Lydia H. Liu is the Wun Tsun Tam Professor in the Humanities; Director, Institute for Comparative Literature and Society. She received her Ph.D degree in Comparative Literature at Harvard University in 1990. Her research centers on modern China, cross-cultural exchange, and global transformation in modern history, with a focus on the movement of words, theories, and artifacts across national boundaries and on the evolution of writing, textuality, and media technology.
Professor Liu teaches courses on modern Chinese literature and culture in this department and offers graduate courses on comparative literature, critical translation theory, and new media in the Institute for Comparative Literature and Society.
Professor Liu is the author of The Freudian Robot: Digital Media and the Future of the Unconscious (University of Chicago Press, 2010). Her new publications include “Shadows of Universalism: The Untold Story of Human Rights Around 1948,” Critical Inquiry, Summer 2014; and “The Eventfulness of Translation: Temporality, Difference, and Competing Universals,” forthcoming in translation: a transdisciplinary journal. Her other books include The Clash of Empires: The Invention of China in Modern World Making (2004); Tokens of Exchange: The Problem of Translation in Global Circulations (editor, 1999); Translingual Practice: Literature, National Culture, and Translated Modernity (1995); and Writing and Materiality in China (co-edited with Judith Zeitlin, 2003).
As a creative writer in Chinese, she published a new book (in Chinese) called The Nesbit Code with Oxford University Press in Hong Kong which received the 2014 Hong Kong Book Award.
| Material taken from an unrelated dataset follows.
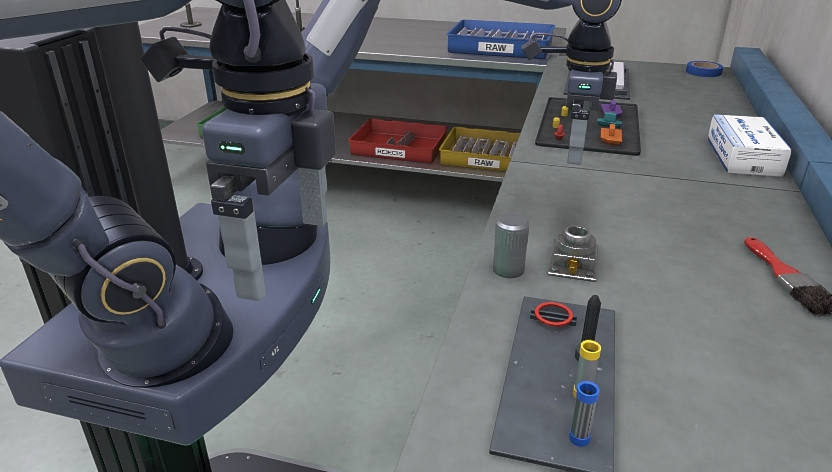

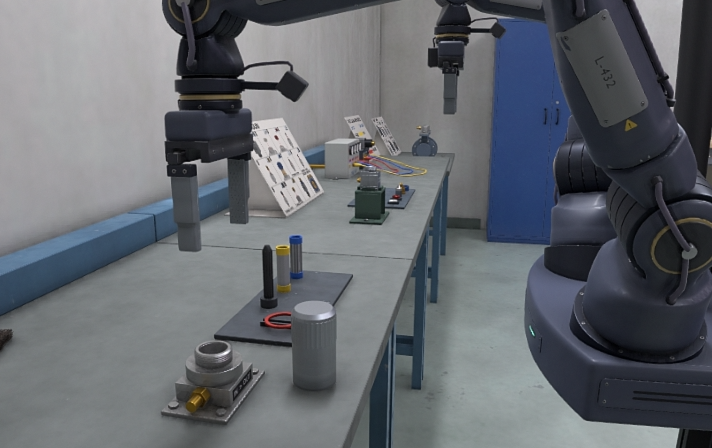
Her most recent collaboration with Rebecca Karl and Dorothy Ko, The Birth of Chinese Feminism: Essential Texts in Transnational Feminism, appeared in print in the Weatherhead Books on Asia series, published by Columbia University Press in 2013.
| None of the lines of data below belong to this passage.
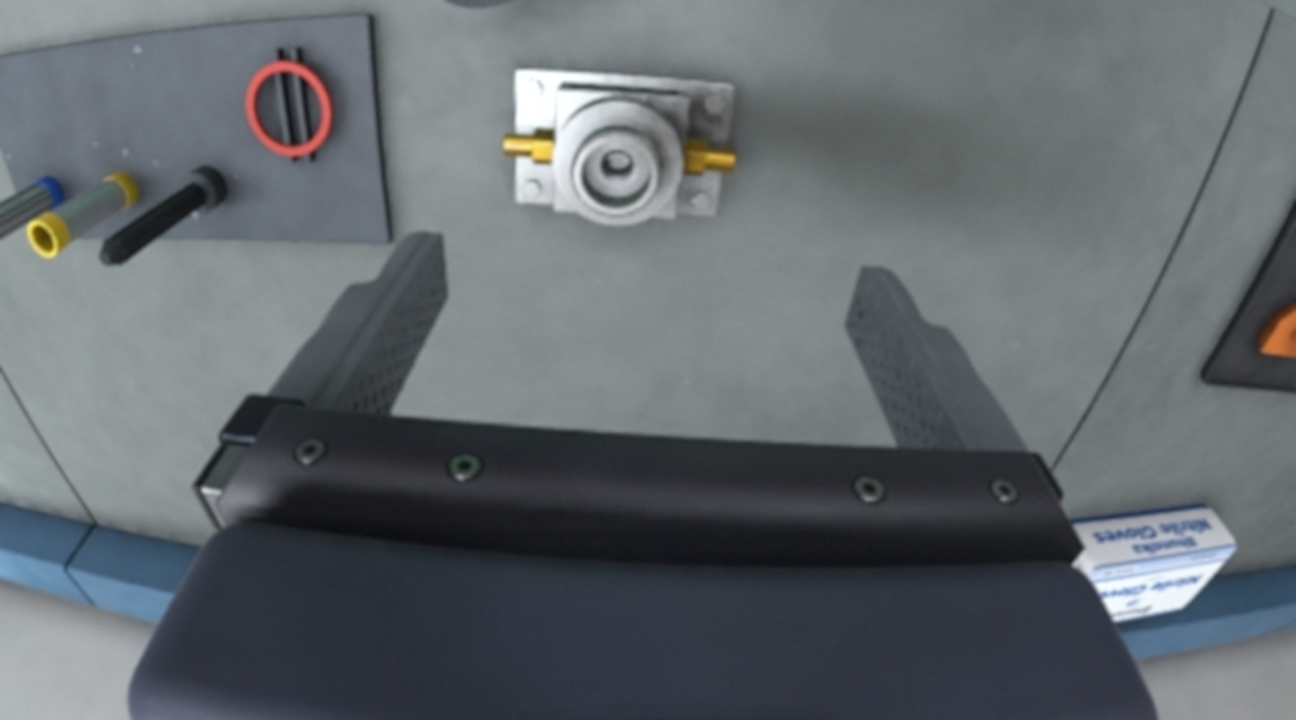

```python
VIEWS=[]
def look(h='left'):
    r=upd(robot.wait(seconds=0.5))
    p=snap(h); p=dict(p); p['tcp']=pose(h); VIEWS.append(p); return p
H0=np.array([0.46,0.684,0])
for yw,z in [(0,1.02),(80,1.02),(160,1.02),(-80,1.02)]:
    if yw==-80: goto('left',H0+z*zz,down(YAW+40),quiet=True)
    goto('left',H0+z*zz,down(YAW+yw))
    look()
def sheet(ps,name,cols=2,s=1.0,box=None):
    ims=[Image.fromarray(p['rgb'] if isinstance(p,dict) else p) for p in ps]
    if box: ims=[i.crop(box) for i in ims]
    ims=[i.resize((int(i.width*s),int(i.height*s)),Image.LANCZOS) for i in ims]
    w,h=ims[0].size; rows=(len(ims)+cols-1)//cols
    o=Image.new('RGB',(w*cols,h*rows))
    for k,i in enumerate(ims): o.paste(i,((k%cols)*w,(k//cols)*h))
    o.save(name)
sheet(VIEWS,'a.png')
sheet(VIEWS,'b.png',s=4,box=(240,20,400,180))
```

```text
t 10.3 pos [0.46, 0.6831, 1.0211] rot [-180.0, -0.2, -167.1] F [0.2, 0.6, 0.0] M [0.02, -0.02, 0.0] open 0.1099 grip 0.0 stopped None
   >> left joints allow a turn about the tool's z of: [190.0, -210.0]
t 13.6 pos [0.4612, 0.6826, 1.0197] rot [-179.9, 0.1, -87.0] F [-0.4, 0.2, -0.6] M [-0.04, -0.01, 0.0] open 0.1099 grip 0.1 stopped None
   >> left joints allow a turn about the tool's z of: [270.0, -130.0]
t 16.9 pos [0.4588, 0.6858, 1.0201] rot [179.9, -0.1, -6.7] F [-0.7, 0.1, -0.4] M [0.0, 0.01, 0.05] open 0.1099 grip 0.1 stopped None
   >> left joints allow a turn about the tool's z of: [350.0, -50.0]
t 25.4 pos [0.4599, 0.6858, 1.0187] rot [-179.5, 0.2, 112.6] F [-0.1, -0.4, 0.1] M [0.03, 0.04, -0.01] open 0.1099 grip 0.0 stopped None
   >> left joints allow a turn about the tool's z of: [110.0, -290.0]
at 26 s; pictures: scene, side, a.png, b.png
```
Professor Liu was the recipient of a Guggenheim Fellowship (1997–1998) and a fellow of the Wissenschaftskolleg in Berlin (2004–2005); in 2013, she was the Class of 1932 Fellow in the Humanities Council at Princeton University.
Among her many activities, Professor Liu established a new Tsinghua-Columbia Center for Translingual and Transcultural Studies (CTTS) at Tsinghua University in Beijing to promote international collaboration and interdisciplinary research.